Inequality and Environmental Policy: Essays on Climate Adaptation, Health, and Renewable Energy

Abstract

This dissertation covers three topics related to inequality and environmental policy, covering, in particular, the distributional effects of climate change, the health effects of pesticides, and solar panel subsidies. Chapter 1 provides a summary of the work. Chapter 2, co-authored with John Morehouse, examines the distributional effects of climate change. We use a quantitative spatial equilibrium model to simulate the effects of climate change, allowing households to adapt via migration and energy use. We find that low-income and minority households have larger welfare losses from climate change to date and that those disparities in welfare effects will widen under future emissions scenarios. We then simulate the effects of a place-based, means-tested subsidy inspired by an Inflation Reduction Act program. Targeting subsidies to high-climate-exposure cities does a good job of helping the people who are worst off from a climate change perspective. However, it also incentivizes households to move into those high-exposure areas.

Chapter 3, co-authored with Edward Rubin, quantifies the causal effect of a common herbicide, glyphosate, on perinatal health. To identify this causal effect, we leverage a natural experiment resulting from the release of genetically modified seeds designed to be resistant to glyphosate. We pair temporal variation in glyphosate use induced by the release of genetically modified seeds with spatial variation in the suitability of land for growing crops with genetically modified varieties (corn, soy, and cotton). We find glyphosate causes significant decreases in birthweight and gestation length and increases in the probability of low birthweight. We find considerable heterogeneity in this effect, with the most at-risk births having the largest effects.
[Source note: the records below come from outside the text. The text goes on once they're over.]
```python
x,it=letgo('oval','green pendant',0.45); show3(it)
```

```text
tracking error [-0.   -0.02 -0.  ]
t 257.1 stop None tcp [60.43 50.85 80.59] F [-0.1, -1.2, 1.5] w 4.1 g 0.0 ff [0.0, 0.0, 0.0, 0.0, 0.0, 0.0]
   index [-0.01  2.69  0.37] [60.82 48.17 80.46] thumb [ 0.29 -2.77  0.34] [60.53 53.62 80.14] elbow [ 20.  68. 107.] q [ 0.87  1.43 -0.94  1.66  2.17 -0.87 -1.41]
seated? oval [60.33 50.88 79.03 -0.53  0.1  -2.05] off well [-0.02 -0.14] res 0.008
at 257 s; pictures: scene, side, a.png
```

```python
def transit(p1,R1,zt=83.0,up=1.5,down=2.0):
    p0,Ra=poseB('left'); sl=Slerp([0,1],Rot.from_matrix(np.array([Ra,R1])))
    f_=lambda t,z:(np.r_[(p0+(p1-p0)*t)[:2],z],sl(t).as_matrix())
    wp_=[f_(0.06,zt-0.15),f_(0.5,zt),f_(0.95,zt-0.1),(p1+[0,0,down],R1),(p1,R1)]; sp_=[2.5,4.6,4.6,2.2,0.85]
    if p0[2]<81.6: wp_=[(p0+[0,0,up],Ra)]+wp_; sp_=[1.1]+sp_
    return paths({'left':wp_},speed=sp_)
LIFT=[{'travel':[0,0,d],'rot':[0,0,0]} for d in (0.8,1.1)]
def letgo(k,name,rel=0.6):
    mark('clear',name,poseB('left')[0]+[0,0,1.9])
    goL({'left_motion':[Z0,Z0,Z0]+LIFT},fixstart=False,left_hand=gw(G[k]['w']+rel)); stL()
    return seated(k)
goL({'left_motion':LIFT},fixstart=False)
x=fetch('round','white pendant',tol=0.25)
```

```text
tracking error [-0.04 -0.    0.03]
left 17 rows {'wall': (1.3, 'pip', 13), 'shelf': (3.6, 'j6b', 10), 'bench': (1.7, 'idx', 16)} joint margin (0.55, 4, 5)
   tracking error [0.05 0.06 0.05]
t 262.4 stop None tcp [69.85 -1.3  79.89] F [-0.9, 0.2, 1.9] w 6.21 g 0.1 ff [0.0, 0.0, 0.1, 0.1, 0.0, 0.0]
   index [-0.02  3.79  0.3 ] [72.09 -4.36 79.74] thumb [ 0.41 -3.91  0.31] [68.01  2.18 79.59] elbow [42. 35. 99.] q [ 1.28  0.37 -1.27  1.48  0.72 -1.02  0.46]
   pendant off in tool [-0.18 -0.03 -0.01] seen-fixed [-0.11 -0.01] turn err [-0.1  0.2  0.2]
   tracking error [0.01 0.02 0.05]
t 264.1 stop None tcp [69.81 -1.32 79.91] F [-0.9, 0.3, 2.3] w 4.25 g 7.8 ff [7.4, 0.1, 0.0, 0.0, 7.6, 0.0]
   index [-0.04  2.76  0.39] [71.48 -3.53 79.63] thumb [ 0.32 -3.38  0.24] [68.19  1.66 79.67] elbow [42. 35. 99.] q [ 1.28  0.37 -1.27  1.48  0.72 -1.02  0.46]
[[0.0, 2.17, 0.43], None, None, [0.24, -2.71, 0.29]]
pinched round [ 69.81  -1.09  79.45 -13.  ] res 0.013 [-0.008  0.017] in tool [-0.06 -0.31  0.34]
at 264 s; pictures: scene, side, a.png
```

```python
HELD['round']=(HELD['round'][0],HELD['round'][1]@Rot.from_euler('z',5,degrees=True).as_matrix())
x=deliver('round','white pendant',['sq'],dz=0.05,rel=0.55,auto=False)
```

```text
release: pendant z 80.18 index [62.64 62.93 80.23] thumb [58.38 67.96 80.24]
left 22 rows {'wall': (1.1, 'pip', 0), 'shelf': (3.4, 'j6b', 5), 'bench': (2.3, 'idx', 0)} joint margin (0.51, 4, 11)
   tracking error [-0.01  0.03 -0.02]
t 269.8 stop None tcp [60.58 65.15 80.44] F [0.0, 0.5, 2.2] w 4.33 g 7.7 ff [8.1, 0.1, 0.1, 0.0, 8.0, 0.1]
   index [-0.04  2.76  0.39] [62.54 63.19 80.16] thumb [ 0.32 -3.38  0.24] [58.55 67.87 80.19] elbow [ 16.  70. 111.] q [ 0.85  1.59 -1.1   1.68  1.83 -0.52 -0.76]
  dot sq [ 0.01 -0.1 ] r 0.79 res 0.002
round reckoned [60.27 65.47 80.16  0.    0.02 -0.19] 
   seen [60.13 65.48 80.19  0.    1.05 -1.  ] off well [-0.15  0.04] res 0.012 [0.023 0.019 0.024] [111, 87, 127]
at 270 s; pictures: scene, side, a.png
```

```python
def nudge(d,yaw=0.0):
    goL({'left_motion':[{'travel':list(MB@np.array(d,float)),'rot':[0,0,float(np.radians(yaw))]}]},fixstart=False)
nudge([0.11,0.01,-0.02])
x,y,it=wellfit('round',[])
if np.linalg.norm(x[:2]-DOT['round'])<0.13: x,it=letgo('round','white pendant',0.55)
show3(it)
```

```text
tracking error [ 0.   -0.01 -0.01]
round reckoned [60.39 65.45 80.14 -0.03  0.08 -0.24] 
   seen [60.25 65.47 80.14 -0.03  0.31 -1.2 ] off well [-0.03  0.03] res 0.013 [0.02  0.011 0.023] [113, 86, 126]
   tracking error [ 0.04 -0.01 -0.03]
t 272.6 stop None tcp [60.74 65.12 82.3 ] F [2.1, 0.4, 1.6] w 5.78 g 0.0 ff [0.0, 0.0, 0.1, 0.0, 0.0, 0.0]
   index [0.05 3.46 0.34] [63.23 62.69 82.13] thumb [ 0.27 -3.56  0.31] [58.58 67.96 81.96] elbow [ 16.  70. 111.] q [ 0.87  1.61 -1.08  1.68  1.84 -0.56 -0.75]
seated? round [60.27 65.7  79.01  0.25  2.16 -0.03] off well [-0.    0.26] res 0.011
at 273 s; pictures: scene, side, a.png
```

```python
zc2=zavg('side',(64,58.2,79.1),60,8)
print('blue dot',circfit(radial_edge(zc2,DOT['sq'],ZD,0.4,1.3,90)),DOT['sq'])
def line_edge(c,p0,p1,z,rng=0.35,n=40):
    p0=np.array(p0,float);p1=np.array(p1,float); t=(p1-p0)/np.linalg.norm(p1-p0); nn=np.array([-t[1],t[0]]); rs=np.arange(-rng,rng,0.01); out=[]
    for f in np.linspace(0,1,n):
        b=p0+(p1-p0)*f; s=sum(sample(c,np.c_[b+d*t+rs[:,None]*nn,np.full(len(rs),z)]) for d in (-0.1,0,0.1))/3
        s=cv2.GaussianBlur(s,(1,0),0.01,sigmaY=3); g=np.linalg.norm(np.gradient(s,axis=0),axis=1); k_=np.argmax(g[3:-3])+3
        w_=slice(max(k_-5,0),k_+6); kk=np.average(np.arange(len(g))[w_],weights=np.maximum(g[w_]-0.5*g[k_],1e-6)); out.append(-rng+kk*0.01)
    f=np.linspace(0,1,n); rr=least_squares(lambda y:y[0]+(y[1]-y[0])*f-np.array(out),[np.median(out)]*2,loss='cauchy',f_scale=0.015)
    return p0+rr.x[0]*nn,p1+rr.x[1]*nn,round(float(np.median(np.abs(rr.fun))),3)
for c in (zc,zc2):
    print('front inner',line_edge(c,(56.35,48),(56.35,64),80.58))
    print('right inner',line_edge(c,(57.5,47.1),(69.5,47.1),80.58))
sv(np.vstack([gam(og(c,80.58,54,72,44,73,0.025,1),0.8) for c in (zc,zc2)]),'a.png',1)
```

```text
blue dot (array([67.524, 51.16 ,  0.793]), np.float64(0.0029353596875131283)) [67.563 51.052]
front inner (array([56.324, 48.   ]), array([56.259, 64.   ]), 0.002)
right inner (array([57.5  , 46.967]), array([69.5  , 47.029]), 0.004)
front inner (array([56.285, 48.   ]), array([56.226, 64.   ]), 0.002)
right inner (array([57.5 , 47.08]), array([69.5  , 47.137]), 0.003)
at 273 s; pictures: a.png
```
Chapter 4, co-authored with Mark Colas, determines the optimal spatial distribution of subsidies for residential solar panels. The benefits of solar panel subsidies vary considerably across space due to differences in sunlight, the dirtiness of the electricity grid, and household installation behavior. We pair a model of household solar panel installation behavior with a model of the electricity grid. This model allows us to quantify the optimal schedule of subsidies across states. We find that the current system of subsidies leads to a severe spatial misallocation of solar installations. Additionally, the overall level of subsidies is too high to be justified by the environmental benefits alone. This result suggests that there could be gains from reallocating funds to alternative programs.

This dissertation includes both previously published and unpublished and co-authored material.